Then we read: For the wages of your [sin nature] is death (6:23a). This is the second leg of our journey on the Romans Road to salvation. It teaches us about the consequences of sin: For the wages of your [sin nature] is death (6:23a). The wages of work is money, but the wages of sin is death. In other words, what I earn – the penalty, the punishment of sin – is death. Death is separation. The Bible speaks of two kinds of death that is two kinds of separation. The first death is separation of the body and the soul. If I were to die right now my body would fall to the floor, but my soul, the real me, would go somewhere else. But the Bible speaks of another death, one it calls the second death. This is separation of the soul from God. Now, the penalty of sin is death, spiritual death, and separation from the LORD. To put it simply – hell. All this is really bad news. But there is good news.

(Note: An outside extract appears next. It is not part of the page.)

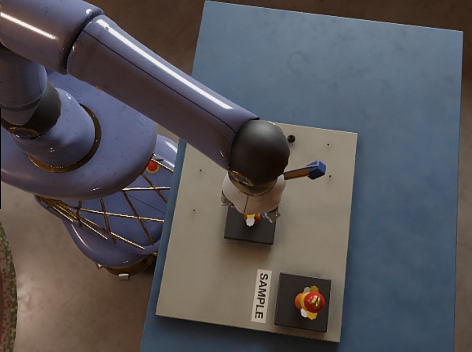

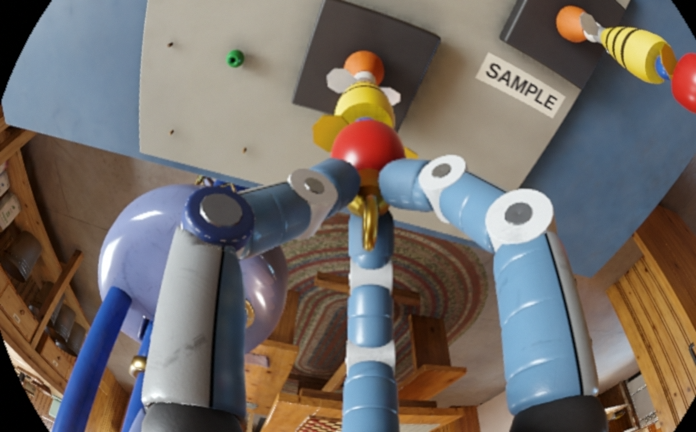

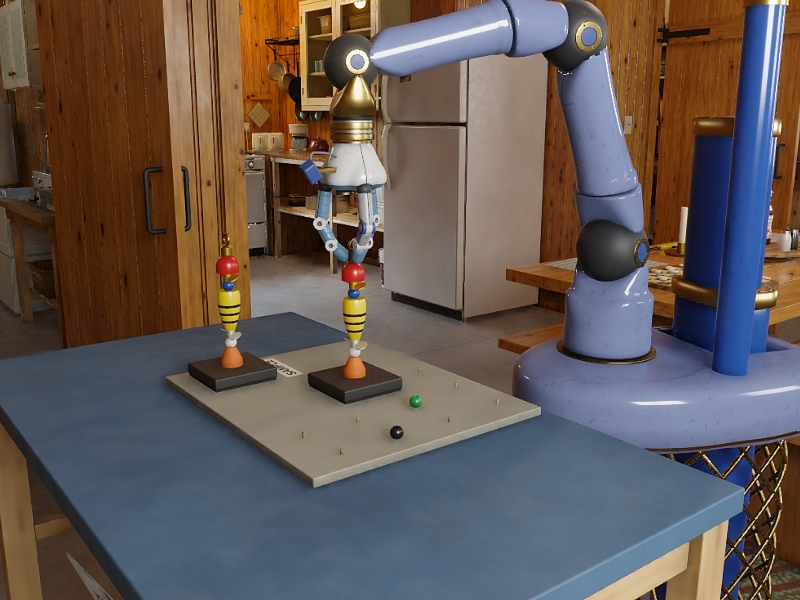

Dear Heavenly Father, How grateful I am to You for loving each of Your children so much that You willingly paid the very painful and costly debt of my sin by Your death on the cross as the sacrificial lamb (John 1:29) dying in my place; thereby giving me your righteousness so that I may enter holy heaven. He made the One who knew no sin to become a sin offering on our behalf, so that in Him we might become the righteousness of God (Second Corinthians 5:21). Yet my heart is very heavy for those of my family and friends who know all about You and the mighty things you have done. They are quite willing for You to save them and take them to heaven – but they don’t realize that lip service is not love.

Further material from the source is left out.